Mas há também uma espécie de esperança insistente que mostra que, mesmo na mais adversa das circunstâncias, nossas vidas — aqui, nossas vidas materializadas em palavras — podem tocar outras vidas, dar a elas também o desejo de serem testemunhas e testemunhos de suas próprias existências. Cada carta encontrada pelo(a) desconhecido(a) seguinte faz com que essa nova pessoa se permita conhecer a experiência de outra pessoa e pensar a sua própria experiência, escrevendo-a também, dando-a também esse corpo de palavras que a perpetuará, mesmo que não se saiba por quanto tempo nem em direção a quê.
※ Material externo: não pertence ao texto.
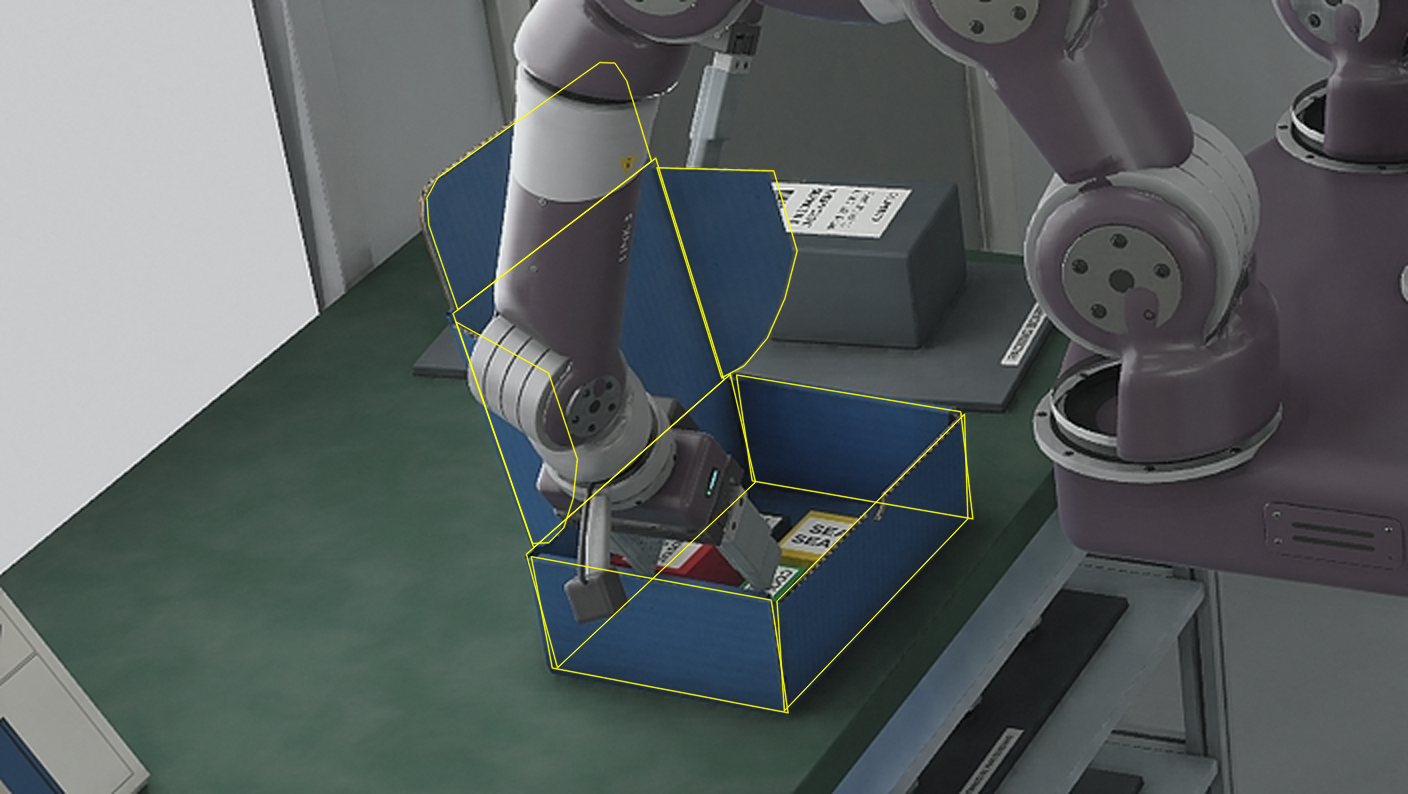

No parágrafo seguinte ao que citei no início deste texto, Virginia Woolf garante que, sem as cartas, “a vida se esgarçaria”. Hoda Barakat mostra, com maestria, que as palavras e os textos que falam quem somos, o que vivemos e como sentimos são, de fato, linhas que costuram nossas vidas ao mundo, oferecendo algum sentido, por mais provisório que seja. Linhas que, como na costura de um tecido, por vezes se rasgam, desfiam, mais ou menos, deixando ver as tramas rotas e frágeis; mas que, ao mais breve encontro com uma agulha e uma mão disposta a refazer a costura, voltam a fazer daquele pano algo que se possa chamar de vida.